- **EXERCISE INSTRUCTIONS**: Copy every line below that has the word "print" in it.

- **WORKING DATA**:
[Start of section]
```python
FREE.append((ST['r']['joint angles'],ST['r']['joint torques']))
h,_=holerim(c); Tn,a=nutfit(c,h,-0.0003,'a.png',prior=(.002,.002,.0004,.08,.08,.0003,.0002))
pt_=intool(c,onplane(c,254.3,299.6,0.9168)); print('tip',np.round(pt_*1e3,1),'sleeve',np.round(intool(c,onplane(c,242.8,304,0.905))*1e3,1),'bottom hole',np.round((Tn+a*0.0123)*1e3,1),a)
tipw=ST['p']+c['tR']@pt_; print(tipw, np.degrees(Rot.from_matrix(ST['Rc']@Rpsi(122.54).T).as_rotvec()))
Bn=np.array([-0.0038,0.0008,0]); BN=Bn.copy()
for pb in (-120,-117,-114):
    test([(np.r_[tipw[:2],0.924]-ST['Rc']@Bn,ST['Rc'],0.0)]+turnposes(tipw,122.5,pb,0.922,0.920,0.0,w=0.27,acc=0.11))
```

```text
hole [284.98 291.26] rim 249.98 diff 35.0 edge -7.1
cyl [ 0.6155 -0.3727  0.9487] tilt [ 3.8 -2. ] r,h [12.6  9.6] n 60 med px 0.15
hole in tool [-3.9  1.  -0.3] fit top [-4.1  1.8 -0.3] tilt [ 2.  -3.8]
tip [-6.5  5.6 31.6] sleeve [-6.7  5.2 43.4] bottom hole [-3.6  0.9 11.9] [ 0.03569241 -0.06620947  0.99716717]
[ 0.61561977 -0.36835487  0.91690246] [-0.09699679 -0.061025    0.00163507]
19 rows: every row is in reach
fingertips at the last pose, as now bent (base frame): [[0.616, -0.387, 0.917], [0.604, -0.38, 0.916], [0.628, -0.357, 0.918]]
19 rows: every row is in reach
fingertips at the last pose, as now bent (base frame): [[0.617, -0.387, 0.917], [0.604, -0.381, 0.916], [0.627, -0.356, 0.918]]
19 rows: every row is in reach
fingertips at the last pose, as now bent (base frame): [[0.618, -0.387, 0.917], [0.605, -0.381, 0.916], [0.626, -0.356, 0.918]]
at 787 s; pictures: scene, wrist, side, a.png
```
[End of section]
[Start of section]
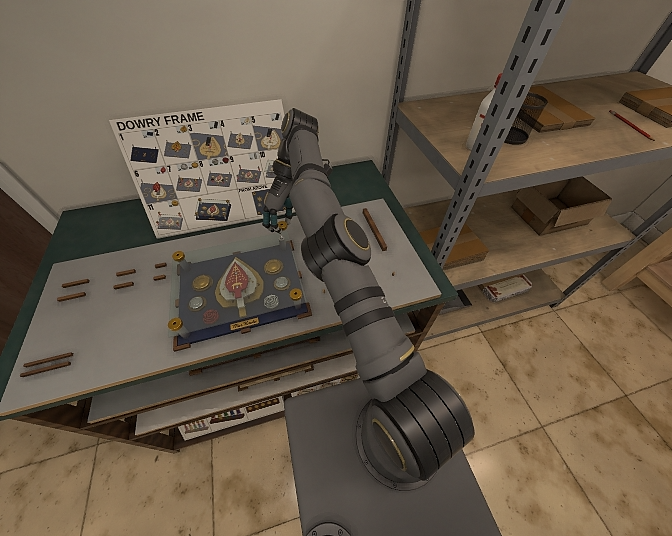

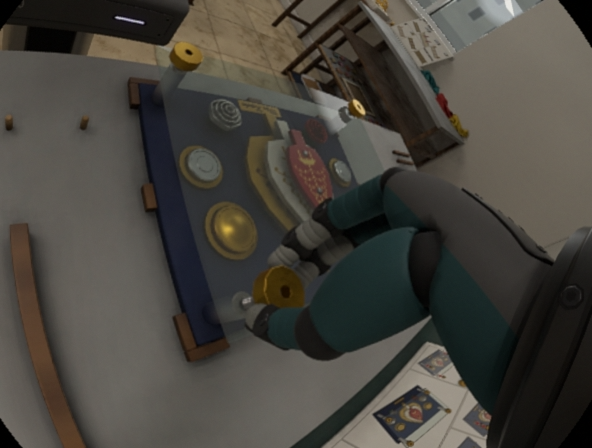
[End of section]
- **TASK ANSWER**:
pt_=intool(c,onplane(c,254.3,299.6,0.9168)); print('tip',np.round(pt_*1e3,1),'sleeve',np.round(intool(c,onplane(c,242.8,304,0.905))*1e3,1),'bottom hole',np.round((Tn+a*0.0123)*1e3,1),a)
tipw=ST['p']+c['tR']@pt_; print(tipw, np.degrees(Rot.from_matrix(ST['Rc']@Rpsi(122.54).T).as_rotvec()))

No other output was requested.